Dabei werden große Namen aus Wissenschaft, Philosophie, Literatur und Kunst im Sinne des eigenen Anliegens als Vorläufer oder Gleichgesinnte vereinnahmt. Selbst explizit christlich-humanistisch und spirituell fundierte und motivierte Autoren wie Emmanuel Mounier oder Paul Tournier, Pioniere zum Thema Personalismus und Personale Medizin, werden ihrer religiösen Wurzeln entledigt, den religionskritischen bis -feindlichen Ansichten des Autors angepasst und als Autoritäten zur Bestätigung des eigenen Standpunktes ins Feld geführt. Ähnlich wird mit widersprüchlichen oder sich widersprechenden Ansichten von Philosophen und anderen Autoren eigenwillig umgegangen. Auf diese Weise wird eine pseudo-harmonische geistige Ahnenreihe für die eigene Lehre hergestellt und diese in eine beeindruckende Galerie ehrerbietender Namen platziert. Eine wirkliche Auseinandersetzung mit konträren Ansichten erfolgt nicht, ebenso fehlt jeglicher Ansatz zur Selbstkritik. Stattdessen werden Begeisterung und Bewundern sowie die Fähigkeit, sich an einen Lehrer und Gruppenführer wie zum Beispiel Rattner zu binden, als gesund und tugendstark gepriesen und als ein Kriterium entwickelter Personalität hervorgehoben.

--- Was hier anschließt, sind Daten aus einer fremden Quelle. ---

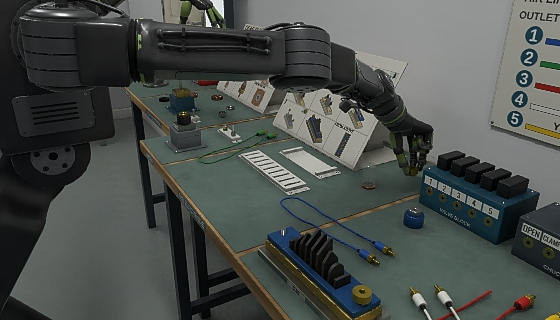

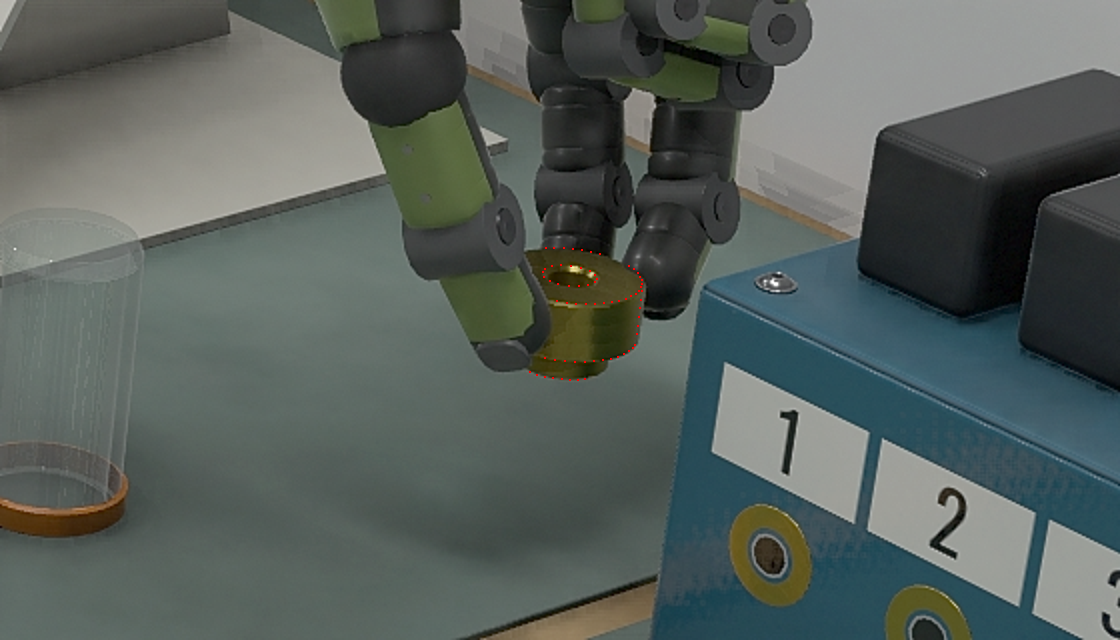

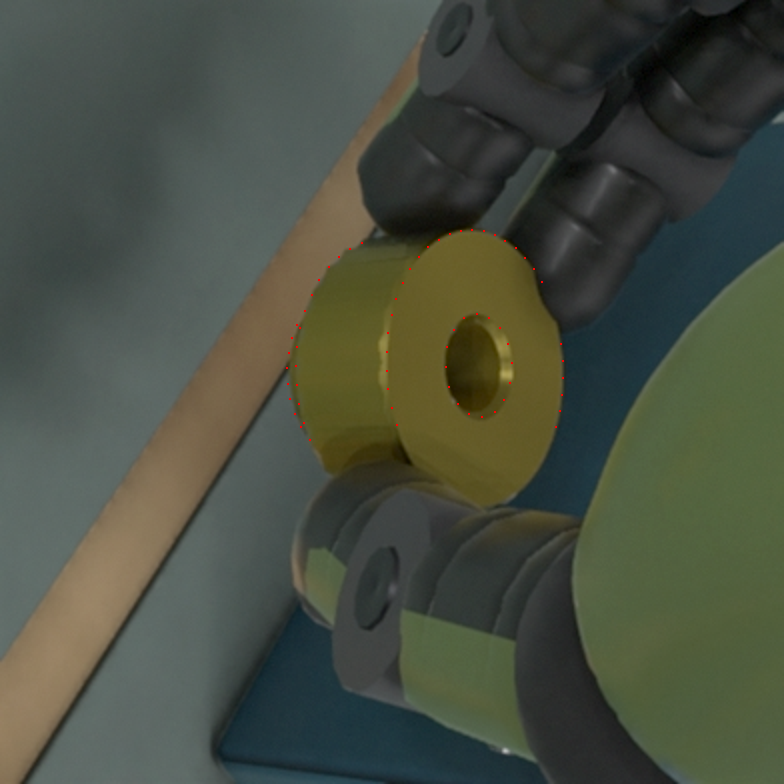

Wie sollen eine derart begründete Personale Medizin und Psychotherapie zu mehr Freiheit und Eigenständigkeit führen und Gesundheit generieren? Mündet die Vermischung von Gesundheit und Sittlichkeit nicht in eine totalitäre Deutungshoheit von Medizin und Psychotherapie? Ist diese Mischung aus evolutionistischer Heilslehre und moralisierender Kulturdiagnostik mit autoritärem Gemeinschaftspathos nicht ein Rückfall hinter die Errungenschaften der Tiefenpsychologie und der modernen Kulturwissenschaften, hinter ein Verständnis von Mündigkeit im Sinne einer erweiterten Aufklärung, sich seines eigenen Verstandes und seiner Emotionen bedienen zu lernen? Souverän mit der eigenen Sexualität und Aggression umzugehen? Sich mit dem Allzumenschlichen furchtlos und versöhnlich auseinanderzusetzen? Wenn Personalität keine Chimäre ist, muss sie dann nicht zusätzlich zu der Fähigkeit zur Mitarbeit, Hilfeleistung und Solidarität die Fähigkeiten beinhalten, unabhängig von Gruppen und Autoritäten zu sein, Konformitätsdruck standzuhalten, gegensätzliche Ansichten gelten zu lassen, kreativ mit eigenen Fehlern und Schwächen, den belastenden Prägungen wie den sich eröffnenden Möglichkeiten in der eigenen Biografie umzugehen? In der moralisierenden normativen und größenverliebten Programmatik der Personalen Medizin des Autors klafft die Schere von Anspruch und Wirklichkeit weit auseinander. Wird mit dieser so fixierten chronischen Unzufriedenheit mit sich selbst nicht eine Schwächung der Person erreicht, anstatt sie zu stärken? Wird die ideologisierte Identifikation mit Kulturprominenz nicht zur Droge, um einen Zustand suchtartiger Gruppenzugehörigkeit und abhängiger Beziehung zum Gruppenleiter und Lehrmeister herbeizuführen? Dem Buch zur Personalen Medizin fehlen die kritische Diskussion und Selbstreflexion, darüber hinaus ein Konzept institutionalisierter Selbstkontrolle mit einem internen und externen Qualitätsmanagement.